I had been caring for Mr. Hampton when he experienced a significant decline in kidney function. Mr. Hampton’s provider informed him that he needed to begin dialysis treatment to maintain his quality of life. However, Mr. Hampton, being 75 years of age, felt he had lived a good life and did not want to pursue dialysis.

During one of my home care visits, Mr. Hampton shared the details of his last office visit with his provider and the provider’s recommendations to begin dialysis. I had been caring for Mr. Hampton for quite some time and had developed a trusting, nurturing relationship with him. I listened empathetically to Mr. Hampton, presenting a professional, nonjudgmental demeanor, as he explained that he had chosen not to pursue dialysis.

Mr. Hampton lived with his daughter after losing much of his mobility, but his cognitive abilities remained intact. I knew that without dialysis, Mr.
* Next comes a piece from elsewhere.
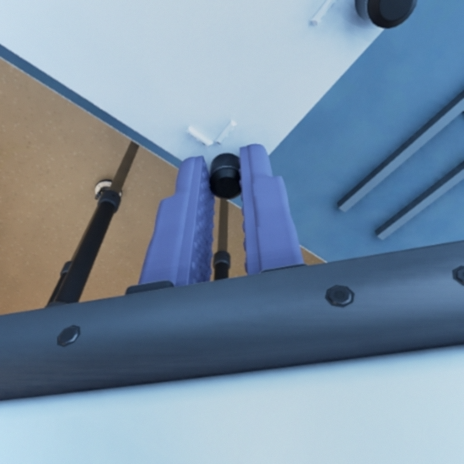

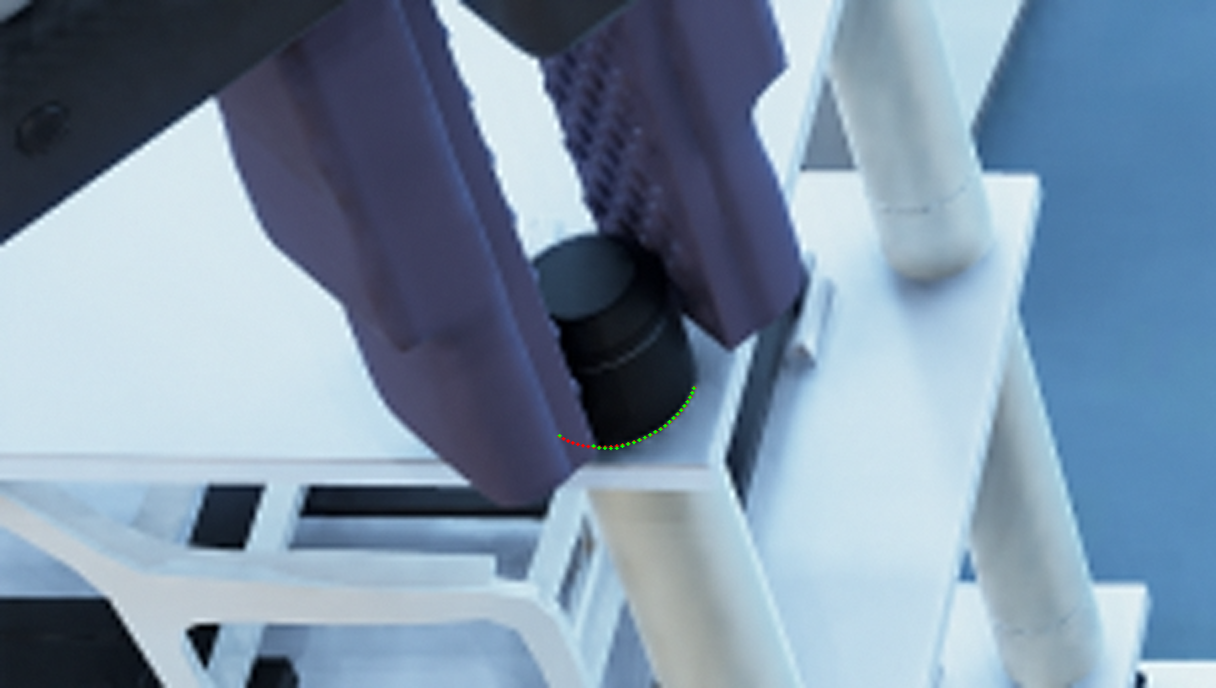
Hampton’s physical condition and sharp cognition would deteriorate in a short amount of time. While I respected Mr. Hampton’s decision, I knew I needed to inform Mr. Hampton and his daughter about what to expect moving forward to ensure that a well-informed decision was being made.

I proceeded to help Mr. Hampton and his daughter with additional end-of-life care decisions, including completing an advance directive and durable power of attorney, to ensure that Mr. Hampton’s needs and desires would be carried out. I assisted them with their admission to hospice care. I remained attentive to their needs, provided emotional support, and continued to coordinate Mr. Hampton’s care until his passing. For several weeks afterward, my agency remained in contact with Mr. Hampton’s daughter to ensure she received emotional support as she transitioned through the bereavement process. The importance of end-of-life care was personified as Mr. Hampton passed with his dignity intact, and his daughter was emotionally supported throughout the entire process.